Cancellation is the mechanism by which a thread can terminate the execution of another thread. More precisely, a thread can send a cancellation request to another thread. Depending on its settings, the target thread can then either ignore the request, honor it immediately, or defer it till it reaches a cancellation point. When threads are first created by pthread_create, they always defer cancellation requests.

When a thread eventually honors a cancellation request, it behaves as if pthread_exit(PTHREAD_CANCELED) was called. All cleanup handlers are executed in reverse order, finalization functions for thread-specific data are called, and finally the thread stops executing. If the canceled thread was joinable, the return value PTHREAD_CANCELED is provided to whichever thread calls pthread_join on it. See pthread_exit for more information.

Cancellation points are the points where the thread checks for pending cancellation requests and performs them. The POSIX threads functions pthread_join, pthread_cond_wait, pthread_cond_timedwait, pthread_testcancel, sem_wait, and sigwait are cancellation points. In addition, these system calls are cancellation points:

accept open sendmsg
close pause sendto
connect read system
fcntl recv tcdrain
fsync recvfrom wait
lseek recvmsg waitpid
msync send write
nanosleep

All library functions that call these functions (such as printf) are also cancellation points.

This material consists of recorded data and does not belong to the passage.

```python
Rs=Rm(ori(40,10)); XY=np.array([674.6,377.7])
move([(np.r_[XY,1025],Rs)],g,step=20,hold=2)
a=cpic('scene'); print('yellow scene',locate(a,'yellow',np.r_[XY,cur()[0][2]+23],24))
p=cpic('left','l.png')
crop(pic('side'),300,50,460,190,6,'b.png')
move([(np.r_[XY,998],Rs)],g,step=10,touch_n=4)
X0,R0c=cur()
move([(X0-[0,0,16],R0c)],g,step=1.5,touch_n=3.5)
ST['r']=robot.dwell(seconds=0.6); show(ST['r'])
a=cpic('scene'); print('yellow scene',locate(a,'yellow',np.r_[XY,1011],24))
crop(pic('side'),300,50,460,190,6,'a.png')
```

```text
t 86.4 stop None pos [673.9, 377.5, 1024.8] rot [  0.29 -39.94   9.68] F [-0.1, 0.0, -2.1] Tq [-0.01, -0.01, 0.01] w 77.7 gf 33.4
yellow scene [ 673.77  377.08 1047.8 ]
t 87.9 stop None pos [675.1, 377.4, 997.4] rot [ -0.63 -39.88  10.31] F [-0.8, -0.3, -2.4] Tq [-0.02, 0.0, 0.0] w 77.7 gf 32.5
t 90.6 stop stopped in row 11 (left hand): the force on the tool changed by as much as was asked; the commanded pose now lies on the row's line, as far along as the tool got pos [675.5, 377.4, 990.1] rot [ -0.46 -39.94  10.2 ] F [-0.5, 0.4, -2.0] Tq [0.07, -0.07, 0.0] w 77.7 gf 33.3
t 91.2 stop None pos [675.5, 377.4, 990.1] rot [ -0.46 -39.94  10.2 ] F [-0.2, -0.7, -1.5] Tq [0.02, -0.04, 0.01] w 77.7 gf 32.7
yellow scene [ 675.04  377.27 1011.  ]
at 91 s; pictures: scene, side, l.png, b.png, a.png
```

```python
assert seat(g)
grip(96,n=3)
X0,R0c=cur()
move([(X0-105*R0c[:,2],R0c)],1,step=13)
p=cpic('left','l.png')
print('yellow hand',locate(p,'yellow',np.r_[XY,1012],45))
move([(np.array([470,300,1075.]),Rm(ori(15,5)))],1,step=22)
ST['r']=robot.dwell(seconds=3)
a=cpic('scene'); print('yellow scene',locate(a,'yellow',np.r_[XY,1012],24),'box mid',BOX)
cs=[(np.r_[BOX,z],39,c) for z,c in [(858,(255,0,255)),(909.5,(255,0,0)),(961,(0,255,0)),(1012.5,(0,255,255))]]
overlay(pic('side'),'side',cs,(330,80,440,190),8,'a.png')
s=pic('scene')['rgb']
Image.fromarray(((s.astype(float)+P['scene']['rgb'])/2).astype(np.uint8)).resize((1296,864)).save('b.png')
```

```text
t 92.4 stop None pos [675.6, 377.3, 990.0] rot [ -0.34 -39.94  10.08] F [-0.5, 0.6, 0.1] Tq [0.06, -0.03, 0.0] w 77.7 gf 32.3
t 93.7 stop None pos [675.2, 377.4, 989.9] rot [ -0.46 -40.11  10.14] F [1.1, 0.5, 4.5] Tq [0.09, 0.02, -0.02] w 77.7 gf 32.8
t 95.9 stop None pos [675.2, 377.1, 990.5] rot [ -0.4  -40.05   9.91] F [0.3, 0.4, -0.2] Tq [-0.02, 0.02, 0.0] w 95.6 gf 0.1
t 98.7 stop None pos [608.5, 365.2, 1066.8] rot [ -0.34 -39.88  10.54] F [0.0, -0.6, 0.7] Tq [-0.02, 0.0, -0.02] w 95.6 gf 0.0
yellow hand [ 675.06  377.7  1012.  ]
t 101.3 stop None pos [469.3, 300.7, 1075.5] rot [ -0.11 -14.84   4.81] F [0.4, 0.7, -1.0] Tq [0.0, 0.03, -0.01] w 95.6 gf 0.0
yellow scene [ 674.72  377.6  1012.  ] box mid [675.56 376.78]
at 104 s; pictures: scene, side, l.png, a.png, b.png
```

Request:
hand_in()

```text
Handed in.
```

— Function: int pthread_setcancelstate (int state, int *oldstate)

pthread_setcancelstate changes the cancellation state for the calling thread – that is, whether cancellation requests are ignored or not. The state argument is the new cancellation state: either PTHREAD_CANCEL_ENABLE to enable cancellation, or PTHREAD_CANCEL_DISABLE to disable cancellation (cancellation requests are ignored).

If oldstate is not NULL, the previous cancellation state is stored in the location pointed to by oldstate, and can thus be restored later by another call to pthread_setcancelstate.

If the state argument is not PTHREAD_CANCEL_ENABLE or PTHREAD_CANCEL_DISABLE, pthread_setcancelstate fails and returns EINVAL. Otherwise it returns 0.

— Function: int pthread_setcanceltype (int type, int *oldtype)

pthread_setcanceltype changes the type of responses to cancellation requests for the calling thread: asynchronous (immediate) or deferred. The type argument is the new cancellation type: either PTHREAD_CANCEL_ASYNCHRONOUS to cancel the calling thread as soon as the cancellation request is received, or PTHREAD_CANCEL_DEFERRED to keep the cancellation request pending until the next cancellation point. If oldtype is not NULL, the previous cancellation state is stored in the location pointed to by oldtype, and can thus be restored later by another call to pthread_setcanceltype.

If the type argument is not PTHREAD_CANCEL_DEFERRED or PTHREAD_CANCEL_ASYNCHRONOUS, pthread_setcanceltype fails and returns EINVAL. Otherwise it returns 0.

— Function: void pthread_testcancel (void)

pthread_testcancel does nothing except testing for pending cancellation and executing it. Its purpose is to introduce explicit checks for cancellation in long sequences of code that do not call cancellation point functions otherwise.